Christianity absorbed much of this philosophy in the form of Neoplatonism, in which the manifest world emanates down from the perfection of spirit. However, this has never quite fit, and much of Christianity's turbulent history can be understood as a result of trying to fit a trinary system into a binary metaphysics. The deep intuition behind the Trinity was a powerful force trying to break itself free.
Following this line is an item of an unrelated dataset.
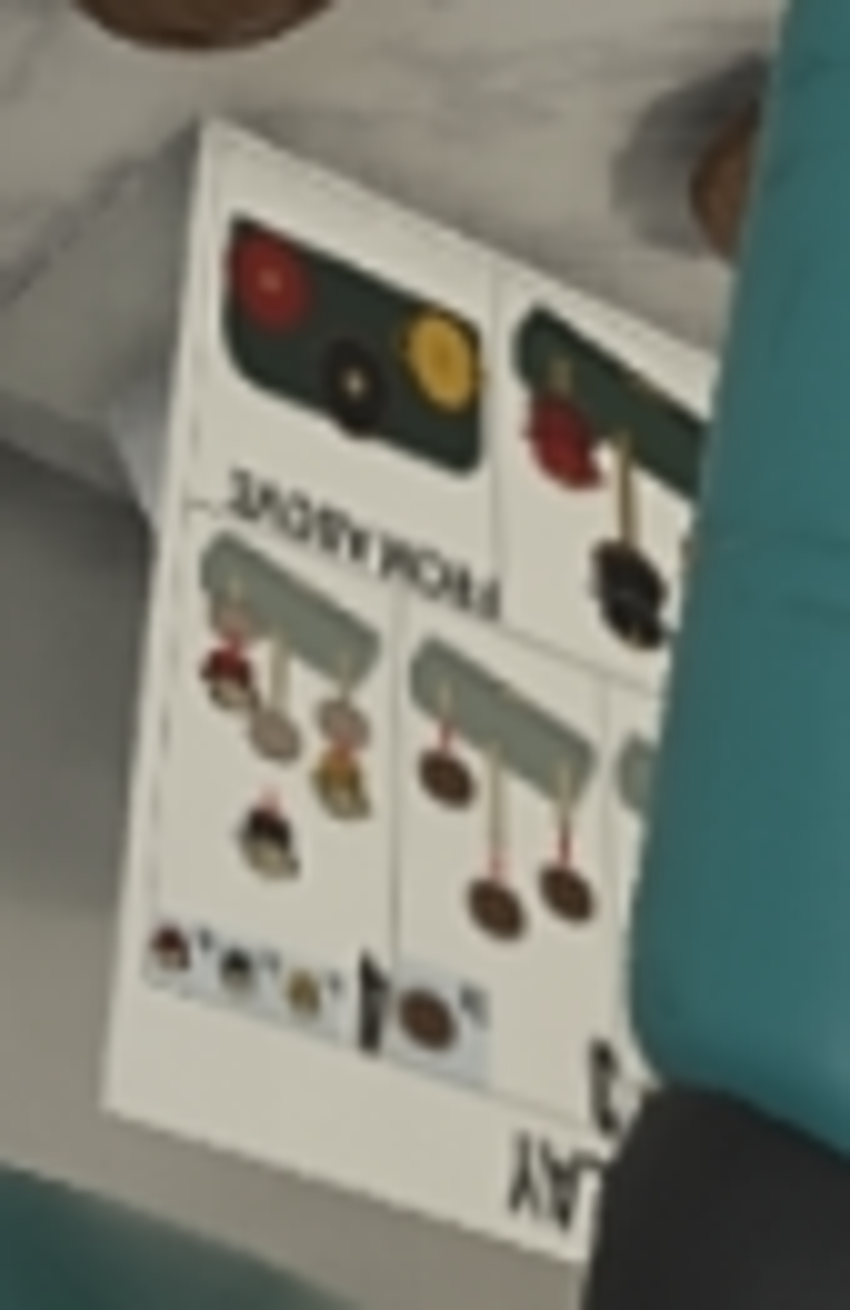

The early 20th century mystic G.I. Gurdjieff developed a system of thought based on what he saw as two universal laws: The Law of Seven and the Law of Three. The Law of Seven is beyond the scope of my focus here, but anyone interested is encouraged to investigate it further. The Law of Three is the fundamental principle of creativity. It is how all creation flows. The idea that when you have two opposing forces, a third term is needed to let the energy flow, which creates a fourth term in a new dimension. This should not be confused with the Hegelian dialectic, in which the third term (synthesis) is produced by the first and second (thesis and antithesis). Nor should the third term be thought of as a compromise between the first two. Don't think "red - yellow - orange." Think "red paint - yellow paint - paintbrush." No, the third term stands on equal footing with the first two, and it is by breaking the symmetry of the first two that creativity is allowed to flow. The Holy Spirit breaks the symmetry of God the Father and God the Son, and lets divine love flow outward as Agape.
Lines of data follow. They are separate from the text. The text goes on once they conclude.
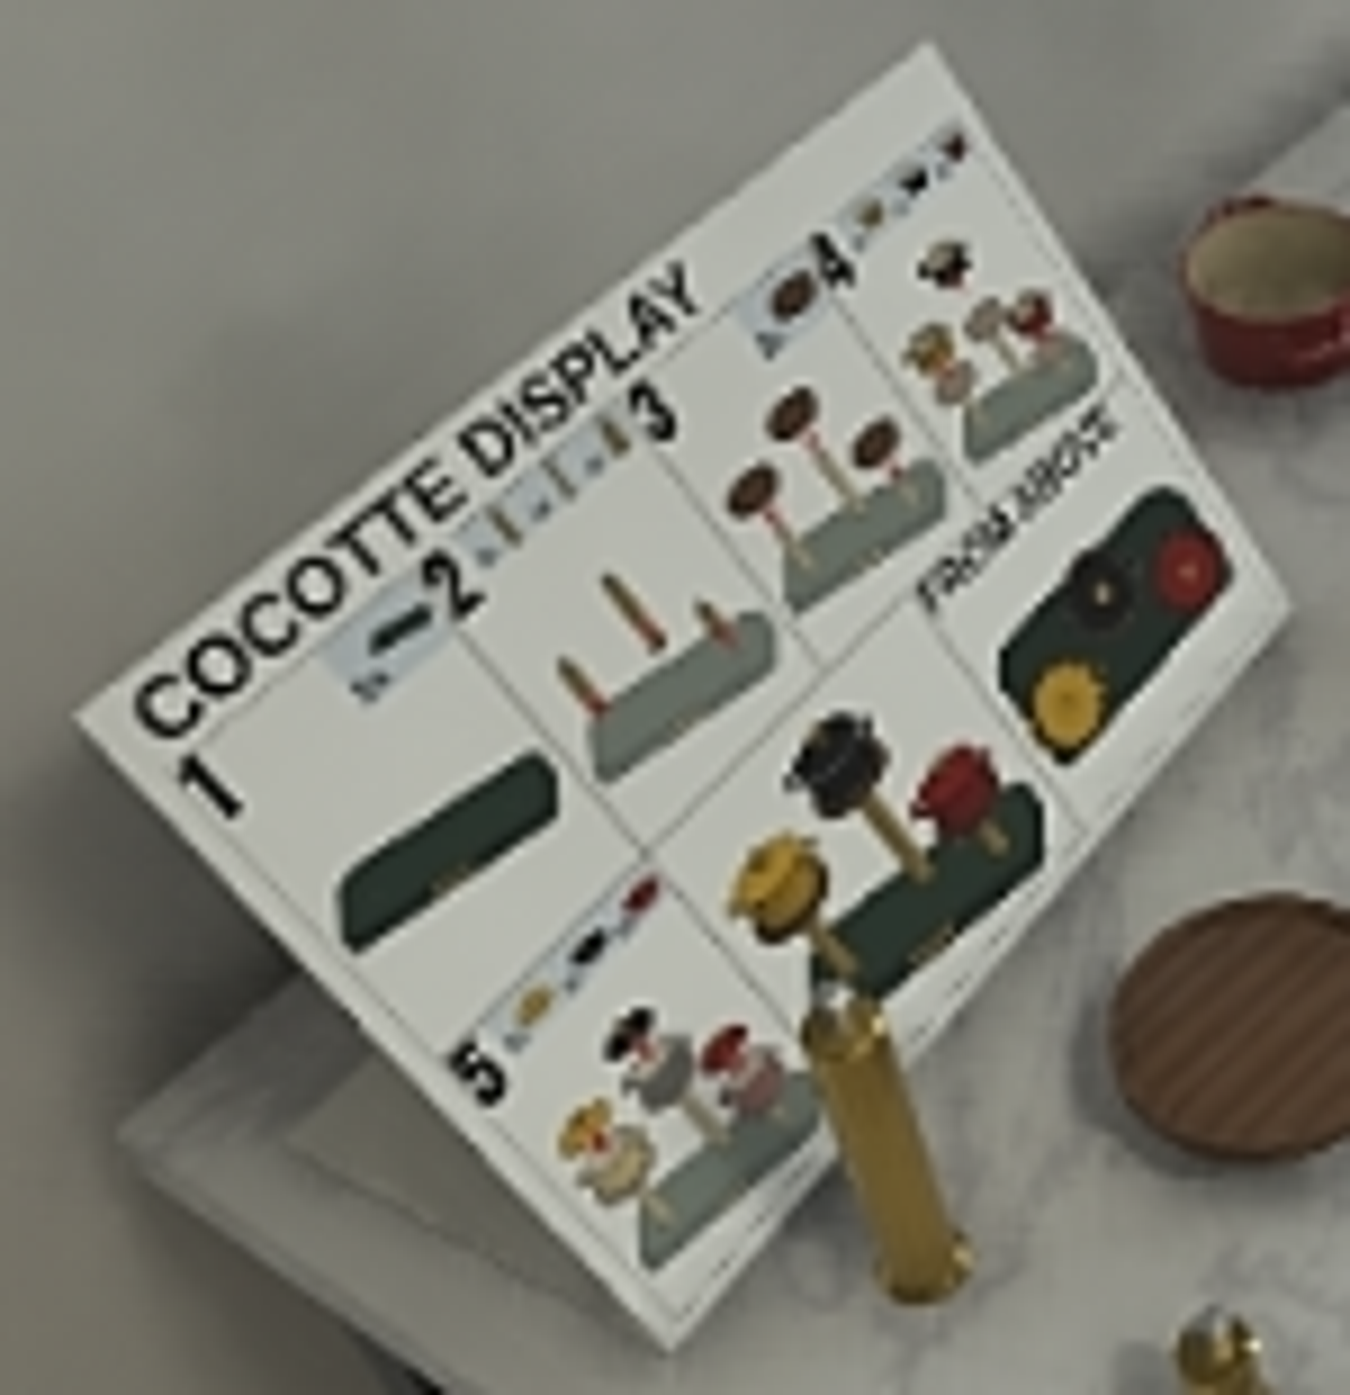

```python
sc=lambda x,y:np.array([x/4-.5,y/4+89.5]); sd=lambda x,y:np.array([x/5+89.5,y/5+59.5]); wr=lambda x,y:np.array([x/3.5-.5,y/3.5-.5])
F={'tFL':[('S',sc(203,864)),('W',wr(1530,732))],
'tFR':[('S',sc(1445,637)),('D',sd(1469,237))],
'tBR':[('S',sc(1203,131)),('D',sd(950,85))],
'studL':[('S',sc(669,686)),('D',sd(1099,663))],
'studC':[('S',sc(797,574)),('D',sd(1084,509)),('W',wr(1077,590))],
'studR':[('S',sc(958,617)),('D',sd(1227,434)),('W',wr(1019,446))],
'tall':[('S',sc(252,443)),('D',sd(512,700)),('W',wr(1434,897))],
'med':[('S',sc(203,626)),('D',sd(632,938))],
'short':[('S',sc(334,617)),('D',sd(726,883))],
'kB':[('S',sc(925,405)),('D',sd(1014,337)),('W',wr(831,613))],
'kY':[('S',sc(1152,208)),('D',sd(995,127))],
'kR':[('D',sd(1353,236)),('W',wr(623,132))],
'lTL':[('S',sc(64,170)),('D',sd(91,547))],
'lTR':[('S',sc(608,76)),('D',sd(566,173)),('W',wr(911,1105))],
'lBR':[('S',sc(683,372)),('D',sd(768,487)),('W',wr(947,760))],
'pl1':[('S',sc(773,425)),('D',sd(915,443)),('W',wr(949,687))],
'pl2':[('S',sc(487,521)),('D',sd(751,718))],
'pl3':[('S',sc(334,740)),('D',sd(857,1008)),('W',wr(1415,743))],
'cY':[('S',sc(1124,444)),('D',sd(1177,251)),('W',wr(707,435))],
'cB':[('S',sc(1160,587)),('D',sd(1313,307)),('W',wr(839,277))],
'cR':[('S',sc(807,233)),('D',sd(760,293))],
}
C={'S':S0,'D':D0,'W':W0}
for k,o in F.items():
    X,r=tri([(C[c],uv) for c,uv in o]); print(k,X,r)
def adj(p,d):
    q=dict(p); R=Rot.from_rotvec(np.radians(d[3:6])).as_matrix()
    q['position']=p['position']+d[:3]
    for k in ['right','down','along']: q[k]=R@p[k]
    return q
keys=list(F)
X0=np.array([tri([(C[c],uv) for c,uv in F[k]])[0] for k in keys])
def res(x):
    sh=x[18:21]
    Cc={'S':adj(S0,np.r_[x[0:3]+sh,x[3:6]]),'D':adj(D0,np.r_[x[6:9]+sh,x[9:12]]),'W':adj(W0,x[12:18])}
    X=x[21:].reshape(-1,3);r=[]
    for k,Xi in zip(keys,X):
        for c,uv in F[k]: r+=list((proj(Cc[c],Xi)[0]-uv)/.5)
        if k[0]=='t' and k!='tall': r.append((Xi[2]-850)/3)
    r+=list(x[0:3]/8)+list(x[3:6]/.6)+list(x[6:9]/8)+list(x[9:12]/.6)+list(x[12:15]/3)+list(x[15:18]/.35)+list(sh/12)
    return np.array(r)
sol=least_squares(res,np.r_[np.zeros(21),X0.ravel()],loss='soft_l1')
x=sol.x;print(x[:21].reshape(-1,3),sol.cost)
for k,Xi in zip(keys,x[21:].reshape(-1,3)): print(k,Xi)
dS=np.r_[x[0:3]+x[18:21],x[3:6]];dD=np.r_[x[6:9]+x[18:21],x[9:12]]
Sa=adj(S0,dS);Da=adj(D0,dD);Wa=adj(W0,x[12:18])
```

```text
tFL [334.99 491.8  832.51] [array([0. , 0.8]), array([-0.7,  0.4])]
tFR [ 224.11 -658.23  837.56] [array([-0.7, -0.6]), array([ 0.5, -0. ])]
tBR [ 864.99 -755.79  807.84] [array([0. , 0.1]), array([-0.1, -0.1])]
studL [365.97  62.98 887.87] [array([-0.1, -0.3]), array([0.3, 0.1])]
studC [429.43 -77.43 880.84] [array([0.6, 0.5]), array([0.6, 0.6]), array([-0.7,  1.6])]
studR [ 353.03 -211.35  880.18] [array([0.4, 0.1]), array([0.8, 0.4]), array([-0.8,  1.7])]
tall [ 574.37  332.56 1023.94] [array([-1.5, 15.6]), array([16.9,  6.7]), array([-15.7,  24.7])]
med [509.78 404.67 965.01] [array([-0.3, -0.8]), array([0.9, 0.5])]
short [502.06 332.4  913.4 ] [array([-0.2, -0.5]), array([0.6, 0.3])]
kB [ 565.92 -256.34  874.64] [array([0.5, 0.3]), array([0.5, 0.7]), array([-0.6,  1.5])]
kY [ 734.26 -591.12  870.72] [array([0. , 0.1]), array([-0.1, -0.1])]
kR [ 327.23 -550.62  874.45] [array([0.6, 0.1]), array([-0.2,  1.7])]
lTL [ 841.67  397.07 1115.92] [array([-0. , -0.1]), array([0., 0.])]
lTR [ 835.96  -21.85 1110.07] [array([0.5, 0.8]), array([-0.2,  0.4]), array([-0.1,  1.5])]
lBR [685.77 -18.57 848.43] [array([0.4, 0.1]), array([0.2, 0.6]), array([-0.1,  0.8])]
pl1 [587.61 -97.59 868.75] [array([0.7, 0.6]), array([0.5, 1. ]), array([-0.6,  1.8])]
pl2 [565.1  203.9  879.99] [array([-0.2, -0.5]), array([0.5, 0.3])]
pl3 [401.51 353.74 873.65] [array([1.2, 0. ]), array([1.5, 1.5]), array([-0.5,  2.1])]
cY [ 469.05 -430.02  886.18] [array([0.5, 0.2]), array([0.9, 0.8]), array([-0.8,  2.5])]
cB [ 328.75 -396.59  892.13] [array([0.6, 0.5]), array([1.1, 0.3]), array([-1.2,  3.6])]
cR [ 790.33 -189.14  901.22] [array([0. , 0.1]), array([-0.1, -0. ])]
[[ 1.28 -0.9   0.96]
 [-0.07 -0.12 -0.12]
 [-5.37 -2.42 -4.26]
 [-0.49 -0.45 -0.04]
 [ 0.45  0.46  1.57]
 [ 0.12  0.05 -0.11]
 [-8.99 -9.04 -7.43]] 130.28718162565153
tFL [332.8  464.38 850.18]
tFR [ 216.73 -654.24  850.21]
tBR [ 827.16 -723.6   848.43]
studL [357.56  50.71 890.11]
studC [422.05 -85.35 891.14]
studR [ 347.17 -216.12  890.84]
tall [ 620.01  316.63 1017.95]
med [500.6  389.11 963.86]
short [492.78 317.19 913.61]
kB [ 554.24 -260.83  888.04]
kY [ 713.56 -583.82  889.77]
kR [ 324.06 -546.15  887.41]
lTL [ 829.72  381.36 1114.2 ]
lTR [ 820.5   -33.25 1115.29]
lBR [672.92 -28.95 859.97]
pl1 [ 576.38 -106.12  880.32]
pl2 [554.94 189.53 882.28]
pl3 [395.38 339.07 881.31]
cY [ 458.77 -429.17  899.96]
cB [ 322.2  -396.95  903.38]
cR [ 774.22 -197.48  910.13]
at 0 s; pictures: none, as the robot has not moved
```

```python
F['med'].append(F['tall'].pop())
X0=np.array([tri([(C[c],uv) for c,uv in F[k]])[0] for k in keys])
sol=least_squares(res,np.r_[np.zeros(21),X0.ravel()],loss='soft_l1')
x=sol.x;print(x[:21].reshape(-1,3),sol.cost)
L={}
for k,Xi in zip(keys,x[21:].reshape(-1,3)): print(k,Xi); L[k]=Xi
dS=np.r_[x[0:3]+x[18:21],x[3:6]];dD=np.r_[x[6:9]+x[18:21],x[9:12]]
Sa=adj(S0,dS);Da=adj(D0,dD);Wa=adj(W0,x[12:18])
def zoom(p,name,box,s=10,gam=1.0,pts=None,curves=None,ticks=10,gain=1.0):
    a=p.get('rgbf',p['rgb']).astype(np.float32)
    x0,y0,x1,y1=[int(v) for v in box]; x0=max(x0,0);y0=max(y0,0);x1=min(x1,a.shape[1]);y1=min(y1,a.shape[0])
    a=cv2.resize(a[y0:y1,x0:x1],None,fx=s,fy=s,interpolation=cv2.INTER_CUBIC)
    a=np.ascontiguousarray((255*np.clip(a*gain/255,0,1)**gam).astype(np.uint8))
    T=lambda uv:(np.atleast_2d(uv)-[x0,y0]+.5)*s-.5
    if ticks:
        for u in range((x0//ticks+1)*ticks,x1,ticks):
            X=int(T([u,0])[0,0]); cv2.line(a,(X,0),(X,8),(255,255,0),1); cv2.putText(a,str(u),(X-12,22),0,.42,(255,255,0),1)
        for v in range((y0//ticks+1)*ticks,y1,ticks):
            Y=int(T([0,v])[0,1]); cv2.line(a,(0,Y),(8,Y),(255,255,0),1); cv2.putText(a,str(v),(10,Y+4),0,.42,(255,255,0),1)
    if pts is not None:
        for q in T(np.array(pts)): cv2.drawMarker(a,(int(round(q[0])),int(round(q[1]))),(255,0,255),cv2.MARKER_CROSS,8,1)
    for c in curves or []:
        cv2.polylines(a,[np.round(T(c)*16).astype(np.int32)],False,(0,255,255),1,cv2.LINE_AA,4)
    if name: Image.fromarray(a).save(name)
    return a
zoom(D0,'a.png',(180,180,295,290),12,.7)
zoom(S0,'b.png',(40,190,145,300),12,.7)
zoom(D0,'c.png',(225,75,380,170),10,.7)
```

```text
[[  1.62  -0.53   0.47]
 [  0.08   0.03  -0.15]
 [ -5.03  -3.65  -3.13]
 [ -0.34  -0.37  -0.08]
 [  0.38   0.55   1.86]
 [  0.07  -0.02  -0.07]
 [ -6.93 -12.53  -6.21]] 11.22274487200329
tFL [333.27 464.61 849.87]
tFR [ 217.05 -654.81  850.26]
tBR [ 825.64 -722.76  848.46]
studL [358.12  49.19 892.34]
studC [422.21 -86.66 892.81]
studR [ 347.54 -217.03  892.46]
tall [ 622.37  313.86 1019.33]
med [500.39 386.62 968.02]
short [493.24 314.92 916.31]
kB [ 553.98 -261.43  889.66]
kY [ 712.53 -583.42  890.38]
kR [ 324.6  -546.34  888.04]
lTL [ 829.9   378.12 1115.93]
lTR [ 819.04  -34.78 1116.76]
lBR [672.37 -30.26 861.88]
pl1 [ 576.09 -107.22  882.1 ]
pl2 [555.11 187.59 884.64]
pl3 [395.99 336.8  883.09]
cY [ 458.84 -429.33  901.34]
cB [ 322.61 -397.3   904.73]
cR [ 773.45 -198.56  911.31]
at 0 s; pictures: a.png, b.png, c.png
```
The dynamic metaphysics of three, as opposed to the balanced metaphysics of two, is a metaphysics of becoming. In this cosmology, the density of matter does not mean distance from spirit, but rather a continual immanent unfolding of spirit. This is how God can "become flesh" without losing any of his divine essence. The God who was present in Jesus Christ is also present in the unfolding of history. This insight was intuited by Teilhard de Chardin, who saw in the progress of time a becoming of spirit through what he called the "law of complexity/consciousness," in which complexity of matter and expansion of consciousness went hand-in-hand. A Trinitarian God is one who reveals him/her/itself in history.

The influence of Eastern spirituality has led many people today to emphasize the importance "non-dual" awareness. The idea is to surpass the dual categories we have and see every thing as a pure mystical unity that transcends categories. But whereas this approach, coming from the perennial philosophy, solves the problem of the two by subtraction from two to one, the Trinity solves it by the addition of the third. The subtractive approach seeks to return us to some primordial unity, but the additive approach of Christianity takes us to a greater unity that lies ahead. This is non-dual Becoming rather than non-dual Being. This gives us a mysticism of participation rather than withdrawal. We partake in the becoming of God. If one reads the letters of St. Paul, one is confronted with a theology of participation. "I am crucified with Christ: nevertheless I live; yet not I, but Christ liveth in me: and the life which I now live in the flesh I live by the faith of the Son of God, who loved me, and gave himself for me." (Gal 2:20) We participate in the life, death, and resurrection of Christ. In fact, passages where he speaks of "faith in Christ" (Gr. Pistis Christos) might better be translated as "faithfulness of Christ," in which we participate. Imitatio dei -- "imitation of God" -- has long been a core doctrine of Catholicism and Eastern Orthodoxy. “God became man that man might become God,” said the early church father Athanasius. This theosis -- union with God -- has been the pursuit of Christian mystics throughout the centuries.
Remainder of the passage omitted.